O líder do regime admitiu que suas forças perderam território após a queda de várias cidades no norte do estado de Shan durante a Operação 1027 da Aliança das Três Irmandades de Mianmar, uma coalizão rebelde formada pelo Exército da Aliança Democrática Nacional de Mianmar (MNDAA), o Exército Arakan e o Exército de Libertação Nacional de Ta’ang. Os rebeldes seguem avançando e conquistaram ainda dez municípios nos estados de Rakhine e Chin.

Desde fevereiro, o regime tem intensificado o recrutamento militar, reativando ainda combatentes que estavam na reserva e rearmando milícias para lidar com a redução do seu exército devido a baixas e deserções.

Em maio, Min Aung Hlaing ordenou que todos os militares e policiais de oito comandos regionais fossem enviados para a linha de frente.

O regime perdeu metade do estado de Rakhine e as tensões aumentaram novamente no norte do estado de Shan, apesar de um cessar-fogo mediado pela China. Essas derrotas frequentes levantam dúvidas sobre a possibilidade de realizar um censo, compilar listas de eleitores ou conduzir uma eleição até outubro.

Por que isso importa?

Mianmar enfrenta “uma campanha de terror com força brutal”, segundo palavras da ONU. A repressão imposta pelo governo militar foi uma reação às eleições presidenciais de novembro de 2020.

Na ocasião, o partido NLD venceu as eleições com 82% dos votos, ainda mais do que havia obtido no pleito de 2015. Em fevereiro de 2021, então, a junta militar, que já havia impedido a sigla de assumir o poder antes, prendeu a líder democrática Aung San Suu Kyi, dando início a protestos respondidos com violência pelas forças de segurança nacionais.

As ações abusivas da junta levaram ao isolamento global de Mianmar, e em dezembro de 2022 o Conselho de Segurança da ONU aprovou uma resolução histórica que insta os militares a libertar Suu Kyi. A Resolução 2669 ainda exige “o fim imediato de todas as formas de violência” e pede que “todas as partes respeitem os direitos humanos, as liberdades fundamentais e o Estado de Direito”.

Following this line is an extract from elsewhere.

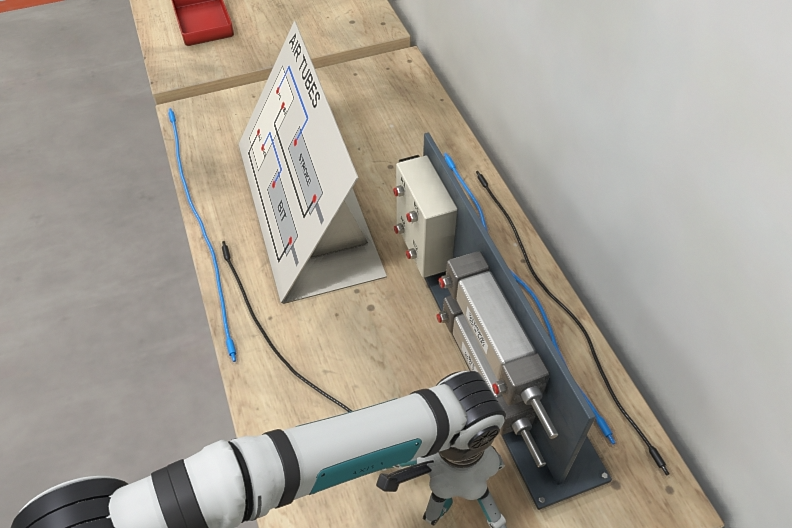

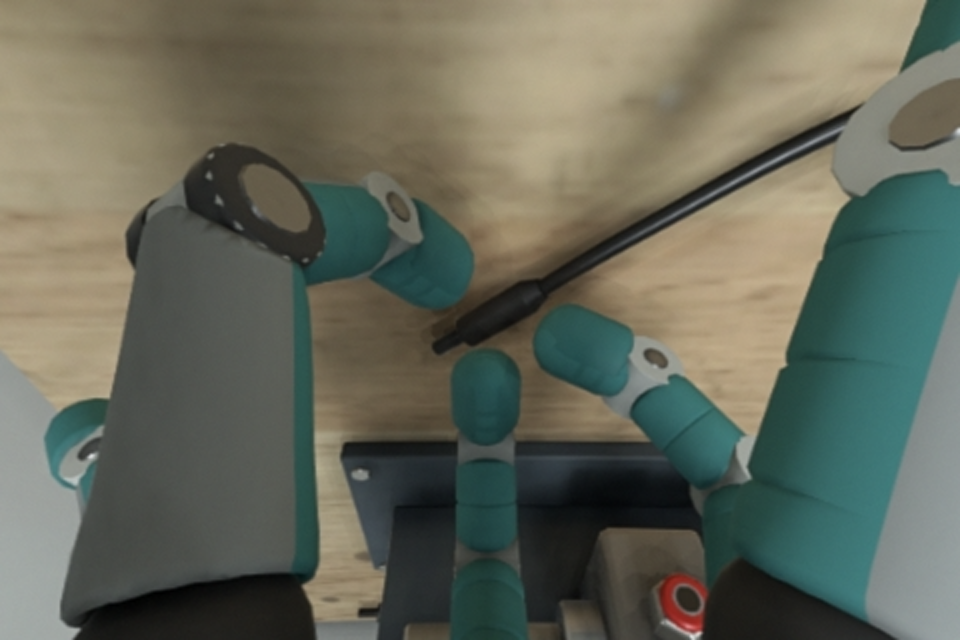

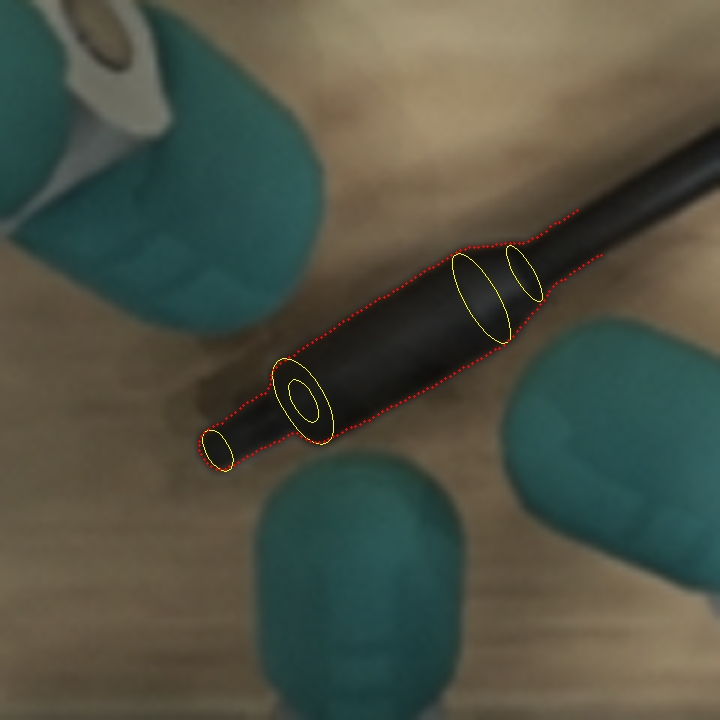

A proposta, feita pelo Reino Unido, foi aprovada no dia 21 de dezembro de 2022 com 12 votos a favor. Os membros permanentes China e Rússia se abstiveram, optando por não exercer vetos. A Índia também se absteve.

Beijing e Moscou, por sinal, estão entre os poucos governos do mundo que mantêm relações formais com Mianmar, inclusive vetando resoluções que venham a condenar a brutalidade dos atos contra opositores e a população civil em geral, como no caso de dezembro de 2022.

Inicialmente, o golpe de Estado foi recebido com reprovação pela China, que vinha dialogando para firmar acordos comerciais com o governo eleito e perdeu financeiramente com a queda. Mas o cenário mudou rapidamente. Para não se distanciar da junta, Beijing classificou a prisão da líder democrática Aung San Suu Kyi e de outros funcionários do governo como uma “remodelação de gabinete”, palavras usadas pela agência de notícias estatal Xinhua.

A China é um também dos principais fornecedores de armas para a juntar militar, desrespeitando um pedido de embargo global feito pela ONU para enfraquecer o regime birmanês. Há indícios de que as forças locais seguem se equipando com novos armamentos chineses, tendo ainda como fornecedores complementares a Rússia e o Paquistão.